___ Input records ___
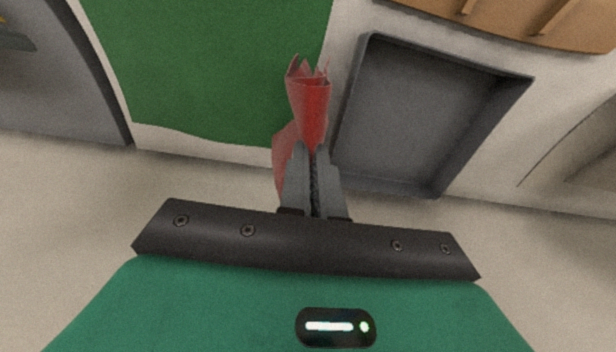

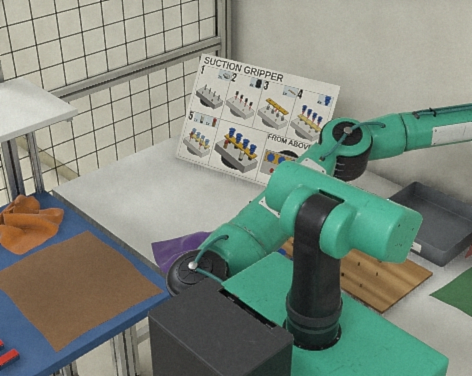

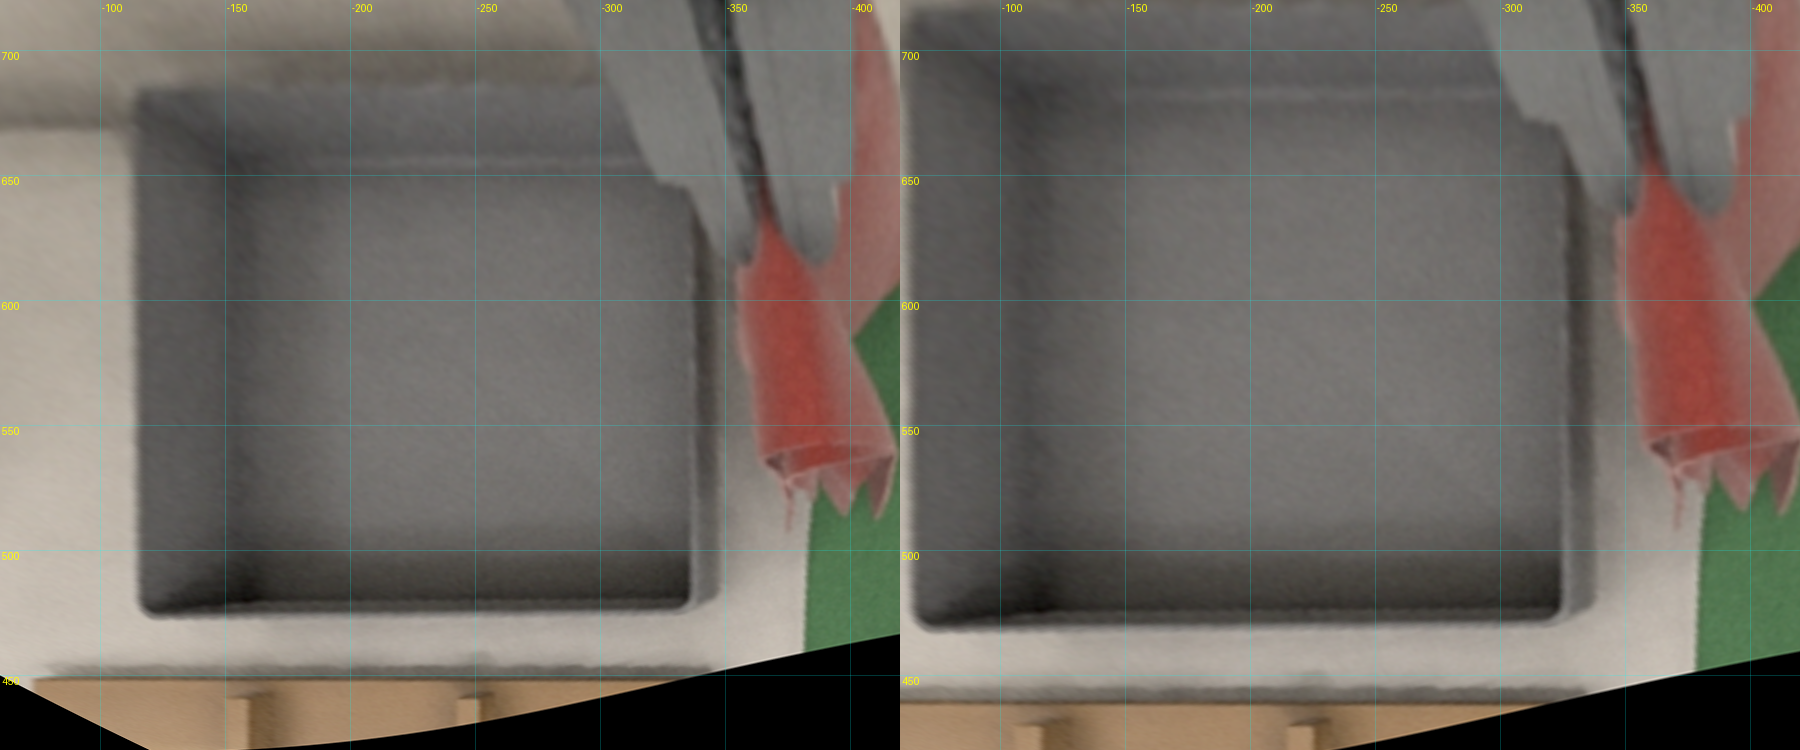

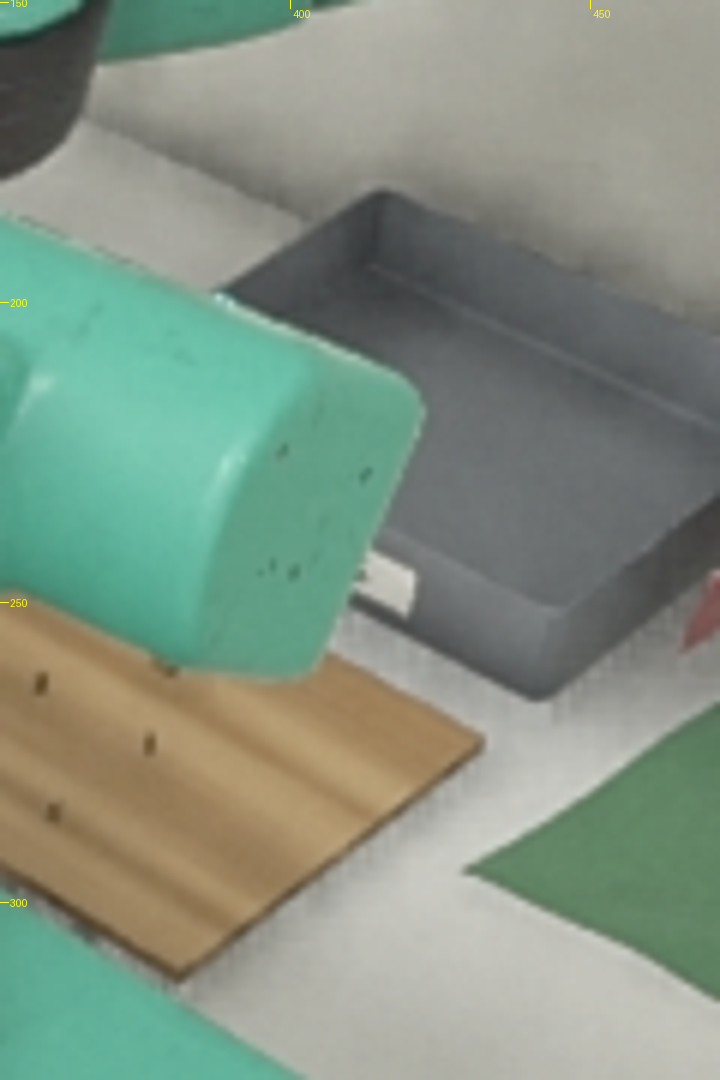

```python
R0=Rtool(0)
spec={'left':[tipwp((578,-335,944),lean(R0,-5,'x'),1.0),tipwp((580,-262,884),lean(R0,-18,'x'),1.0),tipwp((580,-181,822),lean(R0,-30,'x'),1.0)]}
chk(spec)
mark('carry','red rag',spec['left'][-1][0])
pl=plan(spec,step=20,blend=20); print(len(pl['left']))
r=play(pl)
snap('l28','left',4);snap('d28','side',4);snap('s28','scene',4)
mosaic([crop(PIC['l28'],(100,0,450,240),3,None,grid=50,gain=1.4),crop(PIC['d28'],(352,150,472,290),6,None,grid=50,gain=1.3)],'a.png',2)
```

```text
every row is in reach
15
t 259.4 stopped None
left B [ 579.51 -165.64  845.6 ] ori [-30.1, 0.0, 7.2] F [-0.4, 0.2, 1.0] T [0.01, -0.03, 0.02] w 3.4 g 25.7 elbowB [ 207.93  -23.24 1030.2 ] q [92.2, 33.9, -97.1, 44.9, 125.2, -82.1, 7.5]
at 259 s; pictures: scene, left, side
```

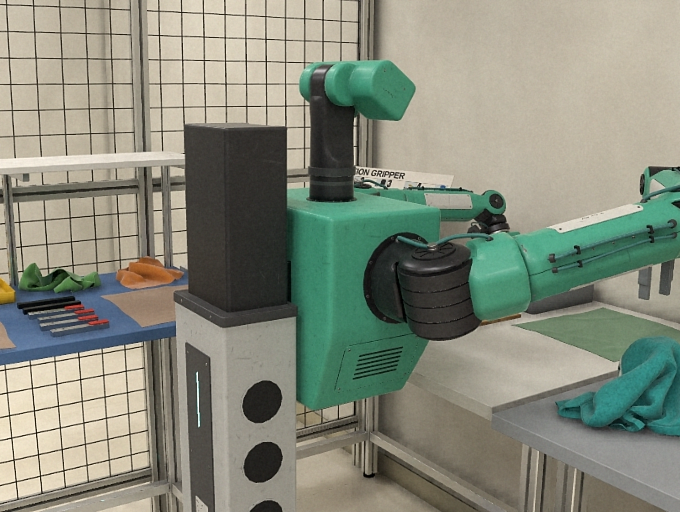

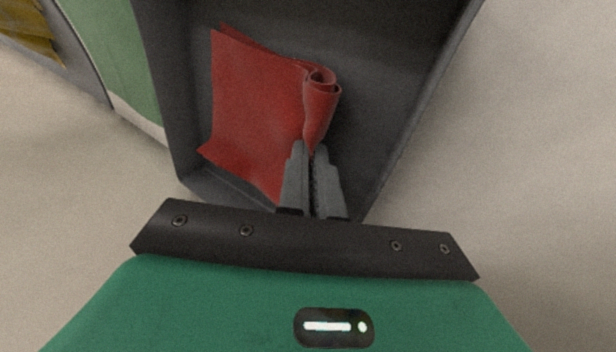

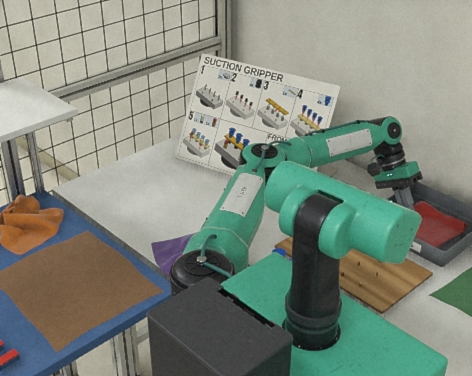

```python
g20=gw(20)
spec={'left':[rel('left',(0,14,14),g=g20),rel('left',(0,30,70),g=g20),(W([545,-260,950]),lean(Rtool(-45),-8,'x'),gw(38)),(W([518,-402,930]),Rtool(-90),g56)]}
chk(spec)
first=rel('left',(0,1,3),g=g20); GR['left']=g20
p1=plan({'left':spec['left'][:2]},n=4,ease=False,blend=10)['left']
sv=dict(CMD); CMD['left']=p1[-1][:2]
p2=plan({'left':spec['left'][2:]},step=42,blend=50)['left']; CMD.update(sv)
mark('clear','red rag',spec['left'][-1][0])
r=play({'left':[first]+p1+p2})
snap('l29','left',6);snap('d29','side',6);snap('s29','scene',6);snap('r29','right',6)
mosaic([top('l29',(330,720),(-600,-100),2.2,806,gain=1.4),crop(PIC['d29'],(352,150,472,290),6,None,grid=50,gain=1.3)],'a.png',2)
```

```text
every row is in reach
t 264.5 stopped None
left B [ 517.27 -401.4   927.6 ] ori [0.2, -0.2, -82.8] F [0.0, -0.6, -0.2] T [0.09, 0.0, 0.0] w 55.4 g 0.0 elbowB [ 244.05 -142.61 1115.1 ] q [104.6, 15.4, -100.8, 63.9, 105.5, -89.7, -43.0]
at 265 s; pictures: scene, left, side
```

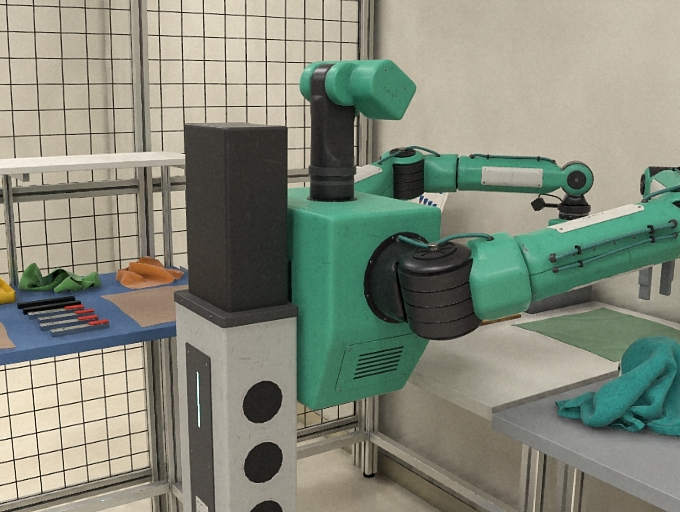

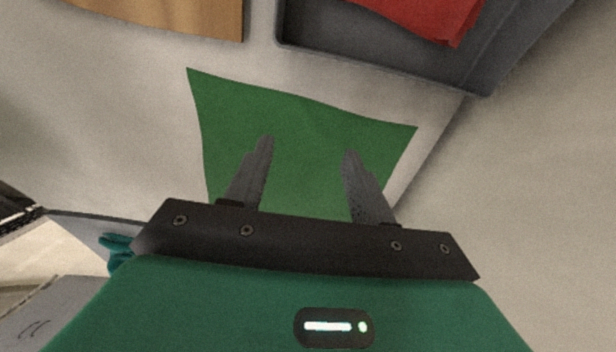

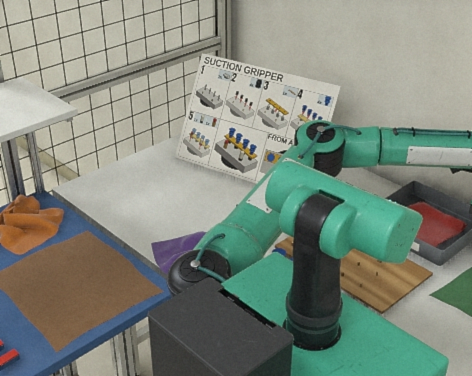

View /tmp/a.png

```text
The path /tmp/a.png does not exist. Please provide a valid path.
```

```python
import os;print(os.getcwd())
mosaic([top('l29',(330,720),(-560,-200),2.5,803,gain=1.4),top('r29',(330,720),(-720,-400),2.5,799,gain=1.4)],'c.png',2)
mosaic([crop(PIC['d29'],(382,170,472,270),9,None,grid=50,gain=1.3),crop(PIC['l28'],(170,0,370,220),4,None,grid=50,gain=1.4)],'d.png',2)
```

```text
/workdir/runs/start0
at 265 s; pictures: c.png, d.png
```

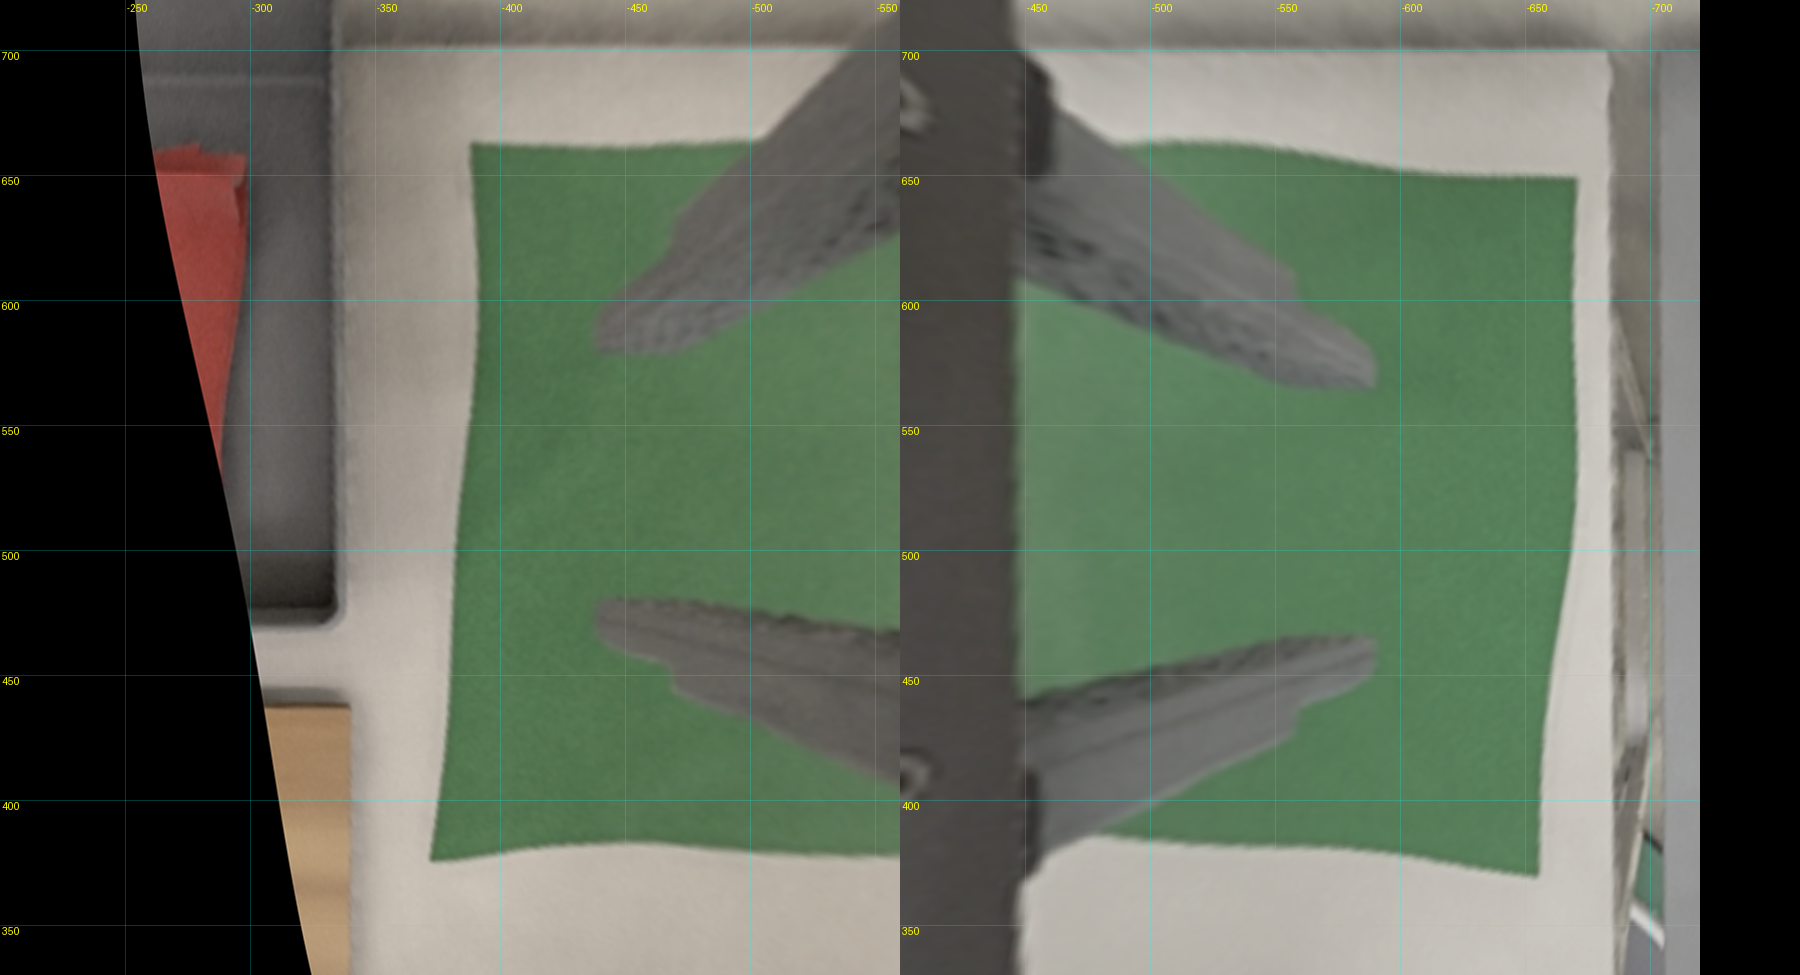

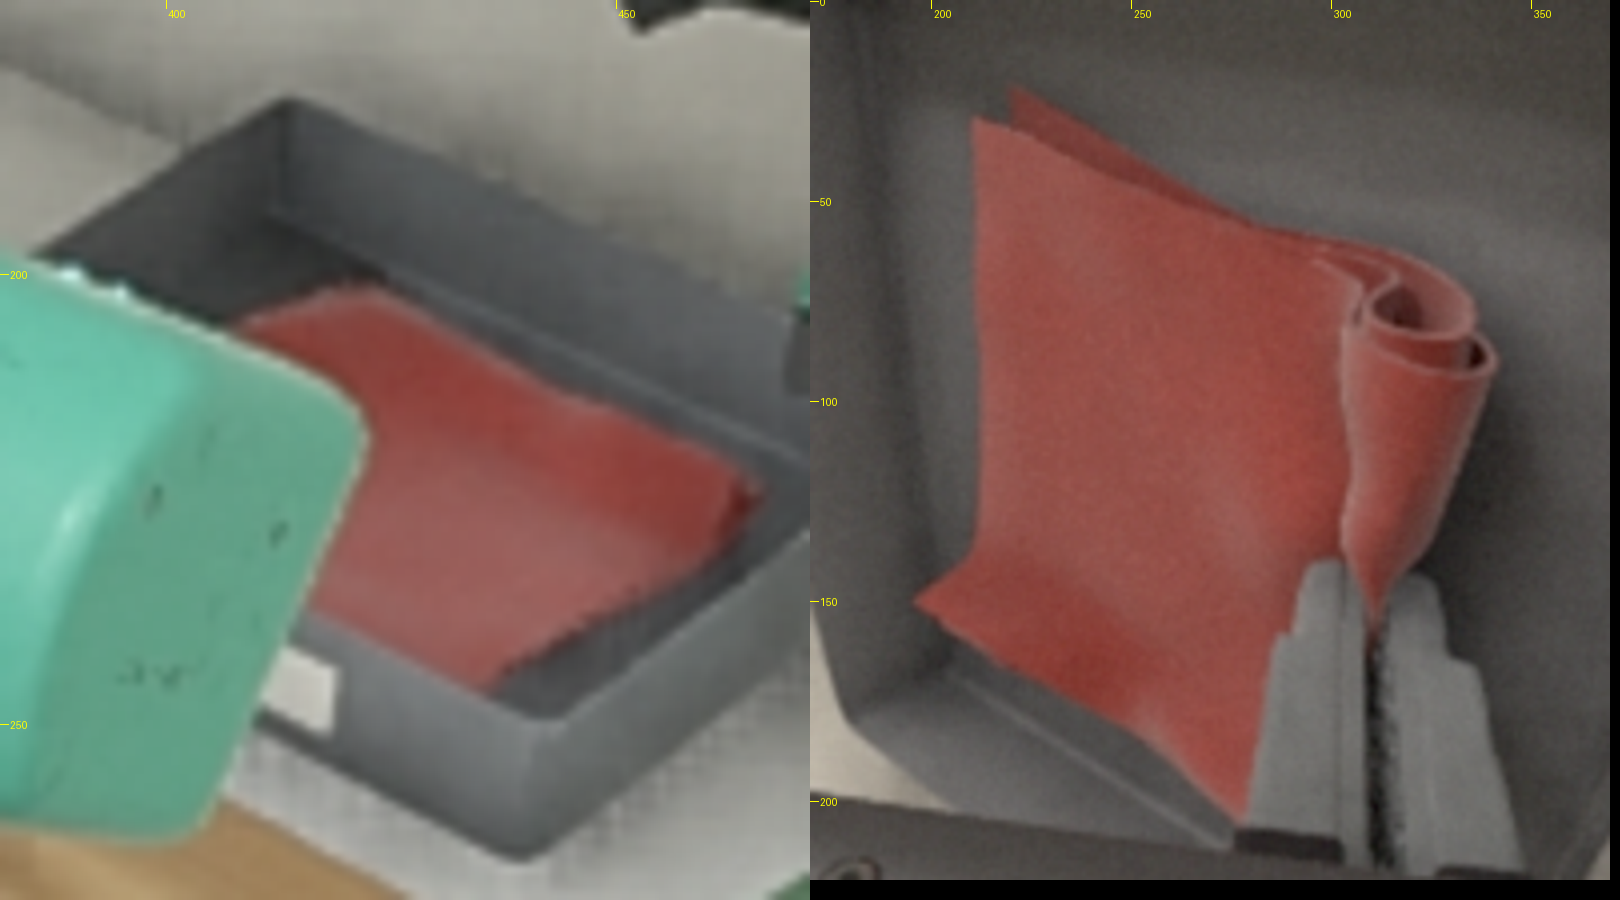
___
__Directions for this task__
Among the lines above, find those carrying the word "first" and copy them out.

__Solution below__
first=rel('left',(0,1,3),g=g20); GR['left']=g20
r=play({'left':[first]+p1+p2})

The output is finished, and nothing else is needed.